Unlike the previous project's bias aspects, this project is cut on the bias because it was the easiest thing to do.
How can cutting on the bias be the easiest option? It can happen, for example, when you get a destash of someone's sewing supplies that includes a several yard length of fabric that's been cut and reassembled into a bias strip a yard wide (thanks again!)
It's also a lightweight, gauzy cotton, and I had recently been thinking about how nice it is to have the option of wearing loose, simple dresses in the summer. So, I once again turned to the modified bodice and standard pockets of Simplicity 9153 (in medium this time)
It's loud, but should be lovely to wear on nasty hot days.
I did my standard edge stitching around the neckline (borrowed from Simplicity 8523)
as well as along the shoulder seams, but I resisted "hold ALL the seam allowance down" edge stitching any place else.

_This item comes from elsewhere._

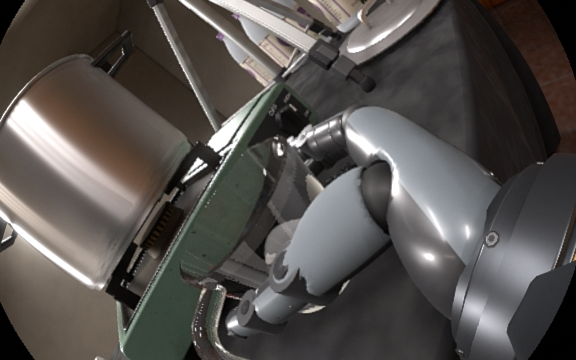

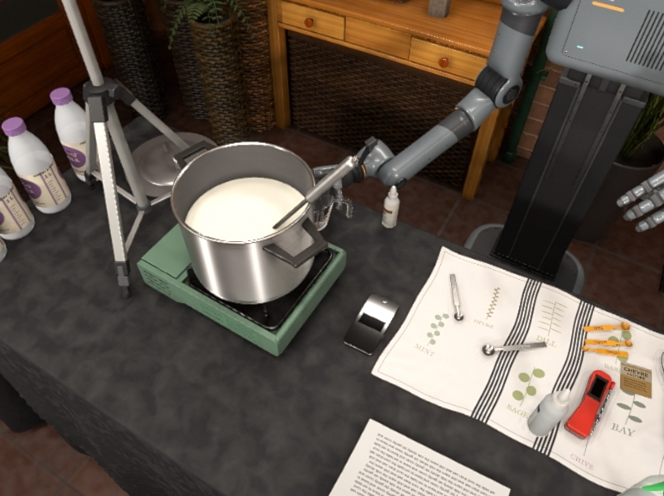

I did the usual pressing of the sleeve hems before sewing the bodice side seams, unfolding the pressed sleeve hems to stitch the side seams, then folding everything back up and sewing the sleeve hems from the inside.

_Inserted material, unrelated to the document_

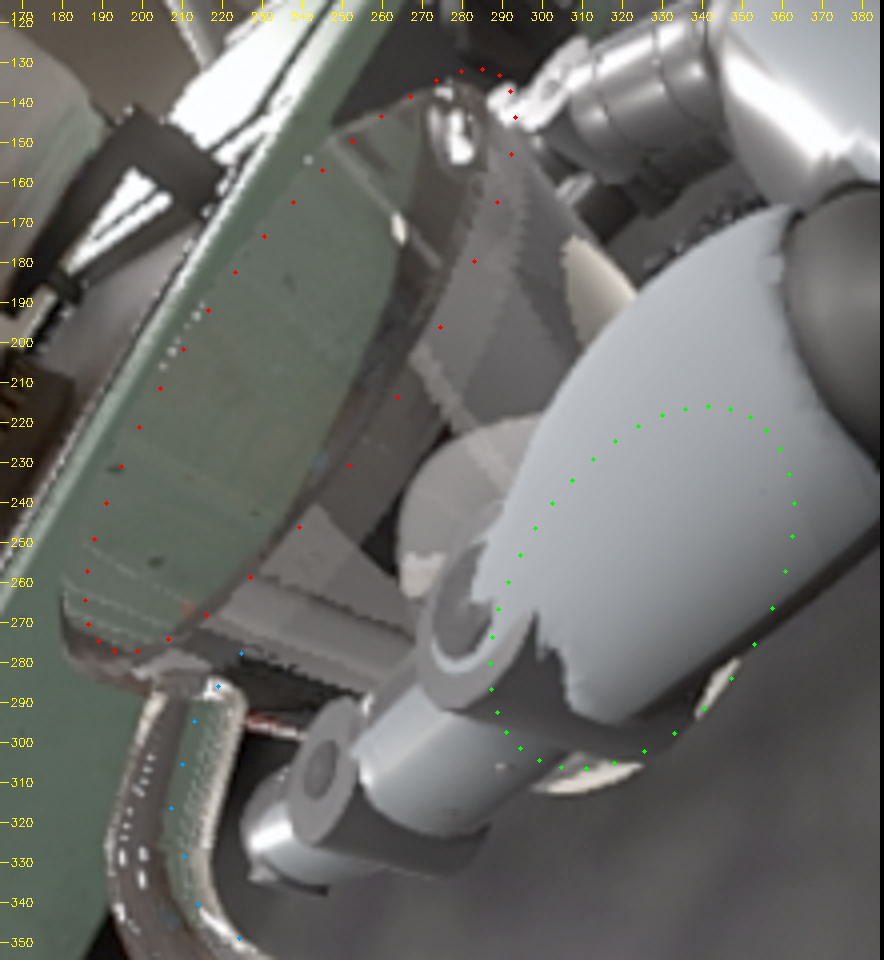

The amount of fabric used for the skirt was determined entirely by what was left after cutting out the bodice, facings, and pockets; I then cut the length of fabric in half and attached the pocket bags and sewed the side seams. It took a few tries to get the ruffler on the right settings to match the top of the skirt to the bottom of the bodice, but it was still faster than dealing with my general refusal to make gathers by hand.
I hadn't originally planned to add the bottom ruffle, but the skirt ended up so long that I realized the amount to be cut off could be increased slightly and the off-cut could be cut in half again to make a ruffle.
I had initially used the larger hem roller to finish the bottom edge of the ruffle, but...as I suspected would happen, the hem roller doesn't really deal well with bias (at least, not at my experience level.) I thought I could live with it, since there are a lot of flaws in this fabric (you can see a misprint below), but, no. I picked out the rolled hem stitching--which was fairly easy, because the thread largely pulled out with little resistance--serged the edge, then hand rolled it as I sewed from the inside.
You can just see one of the seams from the bias strip assembly, below the printing flaw. The print is busy enough to mostly obscure those seams. And printing flaws.
And, of course, this is a dress meant for comfort, not style
And it goes together so fast (especially when I get the bottom hem right on the first try) that I'm probably not done with Simplicity 9153, much to my surprise.